Calle de Máiquez

Ibiza

Isidoro Máiquez (Cartagena, 1768 – Granada, 1820) was the most celebrated actor of the Spanish neoclassical stage. Granted a stipend by Godoy, he trained in Paris with Talma and introduced stage naturalism to Spain. His liberal politics cost him exile under Ferdinand VII.

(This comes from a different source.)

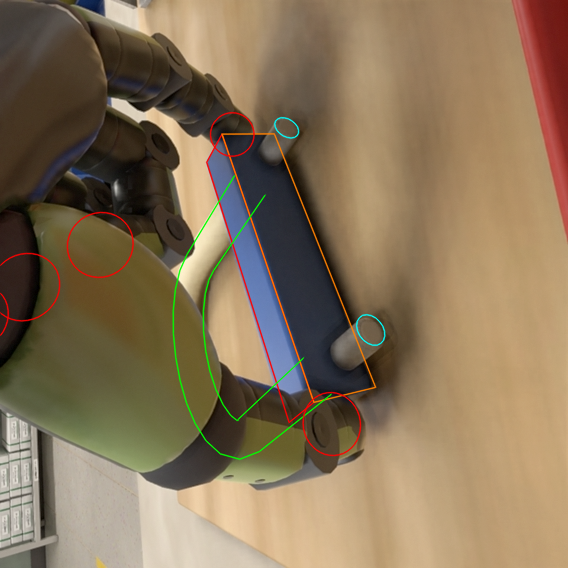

The name recalls Isidoro Máiquez, the actor who changed how people performed on the Spanish stage. Born in Cartagena in 1768, the son of touring players, in 1799 he set off for Paris on a stipend from Godoy’s government to study under the great tragedian François-Joseph Talma. He returned in 1802 with a more natural delivery, far from the emphatic style that ruled the boards. That same year he won over audiences playing Othello, the first time Shakespeare arrived with real weight on a Spanish stage. Goya painted him in 1807 in an oil now held by the Prado. Politics cost him dearly. He took part in the uprising of 2 May 1808, and with the return of Ferdinand VII came exile, first to Ciudad Real and then to Granada, where he died in 1820. The Calle de Máiquez appears as a modern opening in the late 19th century, with no earlier name on record, and runs through the neighbourhoods of Ibiza and Goya between the districts of Retiro and Salamanca.

Its names

  • Sin nombre anterior documentadoapertura moderna (segunda mitad 19th century)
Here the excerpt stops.